Revisiting the large extra dimension effects on $W$-pair production at the LHC in NLO QCD

TL;DR

This paper studies how large extra dimensions influence W-pair production at the LHC, incorporating NLO QCD corrections to improve the accuracy of predictions and explore the parameter space where LED effects are observable.

Contribution

It provides a detailed analysis of LED effects on W-pair production at NLO QCD, including the impact of kinematic cuts and scale uncertainties, which was not thoroughly explored before.

Findings

NLO QCD corrections significantly affect observables.

Optimal kinematic cuts enhance LED effect detection.

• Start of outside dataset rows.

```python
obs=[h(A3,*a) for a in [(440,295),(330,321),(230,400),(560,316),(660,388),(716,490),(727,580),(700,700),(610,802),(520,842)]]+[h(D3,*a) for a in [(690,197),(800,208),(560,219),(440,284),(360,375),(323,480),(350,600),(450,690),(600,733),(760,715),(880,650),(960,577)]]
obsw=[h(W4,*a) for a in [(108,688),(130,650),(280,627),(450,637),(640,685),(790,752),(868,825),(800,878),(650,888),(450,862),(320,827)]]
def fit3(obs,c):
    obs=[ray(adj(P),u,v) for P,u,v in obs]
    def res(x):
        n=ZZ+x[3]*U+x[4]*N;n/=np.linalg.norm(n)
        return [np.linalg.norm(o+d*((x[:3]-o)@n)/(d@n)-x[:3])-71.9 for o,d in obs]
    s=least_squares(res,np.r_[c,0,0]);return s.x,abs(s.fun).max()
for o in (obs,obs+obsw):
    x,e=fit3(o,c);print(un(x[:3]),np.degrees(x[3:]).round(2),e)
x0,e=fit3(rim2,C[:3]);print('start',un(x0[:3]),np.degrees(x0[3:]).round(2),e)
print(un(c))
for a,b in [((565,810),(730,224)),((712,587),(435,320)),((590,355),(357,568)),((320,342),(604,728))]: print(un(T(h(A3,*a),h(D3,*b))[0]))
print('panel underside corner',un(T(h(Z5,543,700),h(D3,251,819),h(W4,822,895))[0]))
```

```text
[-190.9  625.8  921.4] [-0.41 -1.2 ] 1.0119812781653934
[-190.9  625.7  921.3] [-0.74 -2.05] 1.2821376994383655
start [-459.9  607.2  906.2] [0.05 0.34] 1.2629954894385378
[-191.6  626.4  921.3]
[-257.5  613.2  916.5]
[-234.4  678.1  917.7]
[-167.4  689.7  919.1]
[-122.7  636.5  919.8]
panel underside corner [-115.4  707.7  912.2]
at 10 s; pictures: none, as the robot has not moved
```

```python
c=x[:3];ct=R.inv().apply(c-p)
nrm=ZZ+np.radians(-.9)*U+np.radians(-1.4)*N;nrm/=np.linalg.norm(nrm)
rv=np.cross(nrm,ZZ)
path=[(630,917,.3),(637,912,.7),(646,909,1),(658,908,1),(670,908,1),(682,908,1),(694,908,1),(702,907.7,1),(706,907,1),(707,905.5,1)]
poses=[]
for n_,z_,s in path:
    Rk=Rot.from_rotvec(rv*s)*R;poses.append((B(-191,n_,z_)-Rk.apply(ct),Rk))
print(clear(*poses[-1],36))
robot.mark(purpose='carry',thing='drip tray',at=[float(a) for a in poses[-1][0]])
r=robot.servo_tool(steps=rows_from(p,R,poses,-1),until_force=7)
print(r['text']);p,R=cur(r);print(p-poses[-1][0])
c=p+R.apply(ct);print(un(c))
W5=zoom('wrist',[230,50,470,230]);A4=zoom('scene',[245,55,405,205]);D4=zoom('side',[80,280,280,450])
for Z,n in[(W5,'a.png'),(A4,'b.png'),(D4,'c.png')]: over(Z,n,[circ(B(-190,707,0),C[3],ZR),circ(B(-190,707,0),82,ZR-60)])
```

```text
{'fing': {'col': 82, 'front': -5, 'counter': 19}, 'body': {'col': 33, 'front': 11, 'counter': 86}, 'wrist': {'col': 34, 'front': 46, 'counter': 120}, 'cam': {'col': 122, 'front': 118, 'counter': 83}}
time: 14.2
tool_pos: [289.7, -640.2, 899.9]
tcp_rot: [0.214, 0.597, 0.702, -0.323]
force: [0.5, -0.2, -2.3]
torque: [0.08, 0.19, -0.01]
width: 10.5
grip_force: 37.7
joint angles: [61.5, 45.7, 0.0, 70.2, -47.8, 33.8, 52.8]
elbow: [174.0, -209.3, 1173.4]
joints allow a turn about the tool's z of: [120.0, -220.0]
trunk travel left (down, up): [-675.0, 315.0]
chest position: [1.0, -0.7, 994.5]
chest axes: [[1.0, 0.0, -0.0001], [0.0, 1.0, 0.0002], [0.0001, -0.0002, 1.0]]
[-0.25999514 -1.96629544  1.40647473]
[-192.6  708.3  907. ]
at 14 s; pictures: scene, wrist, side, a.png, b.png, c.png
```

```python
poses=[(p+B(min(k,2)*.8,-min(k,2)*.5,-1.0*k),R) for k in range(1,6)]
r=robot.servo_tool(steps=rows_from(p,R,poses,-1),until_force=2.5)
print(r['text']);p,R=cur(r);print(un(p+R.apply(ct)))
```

Scale uncertainties remain large at NLO, with no improvement over LO.

Abstract

In the framework of the large extra dimensions (LED) model, we investigate the effects induced by the Kaluza-Klein (KK) gravitons up to the QCD next-to-leading order (NLO) on the $W$-pair production followed by a subsequential $W$-decay at the CERN LHC. We depict the regions in the $\mathcal{L}-M_{S}$ parameter space where the LED effect can and cannot be observed from the analyses of the $pp \to W^+W^- + X$ and $pp \to W^+W^- \to W^{\pm}l^{\mp}\stackrel{(-)}{\nu} + X$ processes. We find that the ability of probing the LED effects can be improved by taking the cutoffs for the invariant mass of $W$-pair and the transverse momentum of the final lepton. Our results demonstrate that the NLO QCD corrections to observables are significant, and do not show any improvement for the renormalization/factorization scale uncertainty on the QCD NLO corrected cross section, because the LO result underestimates the scale dependence.